I’m currently using NPM and upgrading to a new VPS for my business. I have a public website and am going to host a few more for friends, plus a few other services. Everything is on docker for ease. I use Cloudflare for DNS so would prefer using a DNS challenge. I will change this at some point but not yet ready to!
Should I:
- stick with Nginx Proxy Manager which I know well (is it really that insecure or outdated?)
- switch to NPM Plus (assuming this is the easiest)
- switch to Caddy (seems to be there most recommended but will be a learning curve for me)
- Try out Nginx (seems like a massive learning curve so I’m very reluctant)


Thanks for this. To be honest it just did not cross my mind! Horserace, I am not sure I want to rely on Cloudflare too much though in case they so something in the future like put those things behind paywalls. My domains are through someone else so can easily switch nameservers to them for DNS. It does sound much easier and safer though so will have to consider it
Totally understandable. It’s good to be aware of future pitfalls, etc. I realize there are those who frown on Cloudflare, and I can see their point. For me, I’ll use them for the time being, and monitor any policy changes, or future gotchas. Of course, it goes without saying, that we should be doing that anyways even for opensource software. Things change, motivations change, project direction changes.
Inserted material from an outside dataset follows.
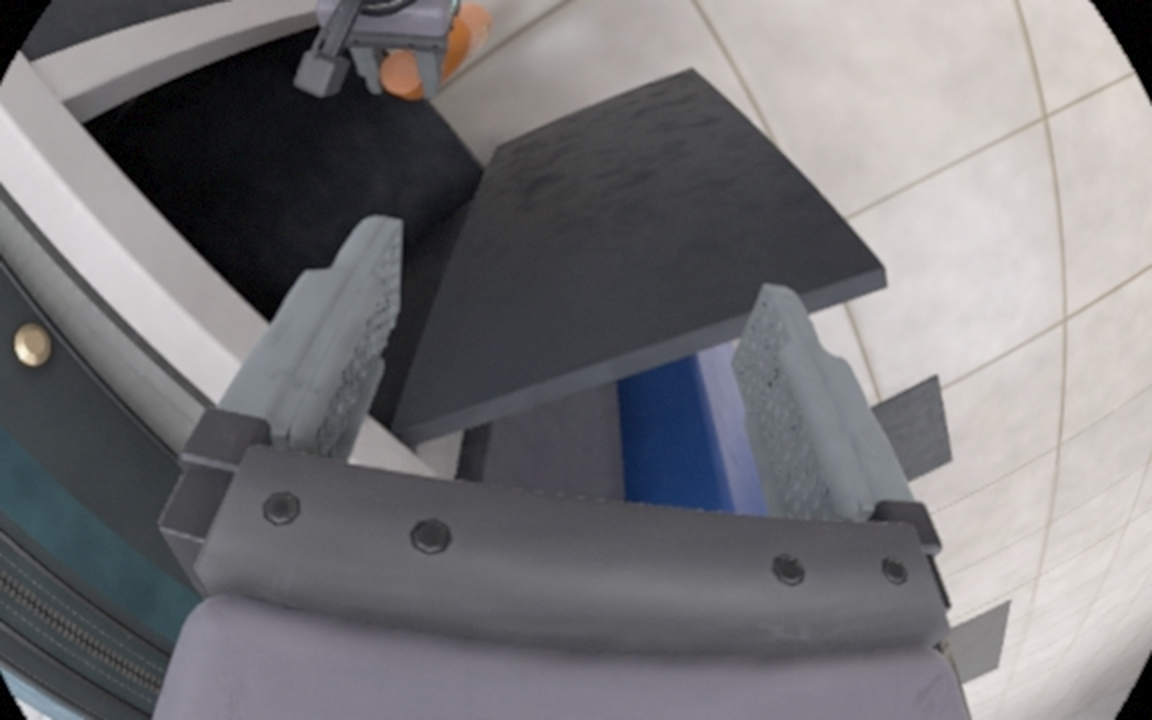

There are similar alternatives to Cloudflare Tunnels/ZeroTrust. I have not tried every one of them so I cannot vouch for their usability. There is ngrok, which seems to be the most popular of the alternatives, and there is Pagekite, Zrok, Pinggy, Localtunnel. As far as selfhosted options, Nebula, SirTunnel, BoringProxy, Pangolin, and frp come to mind.
If it were me, and these were public facing businesses, I would go with something rock solid like Cloudflare, familiarize myself with the options, then monitor for policy changes.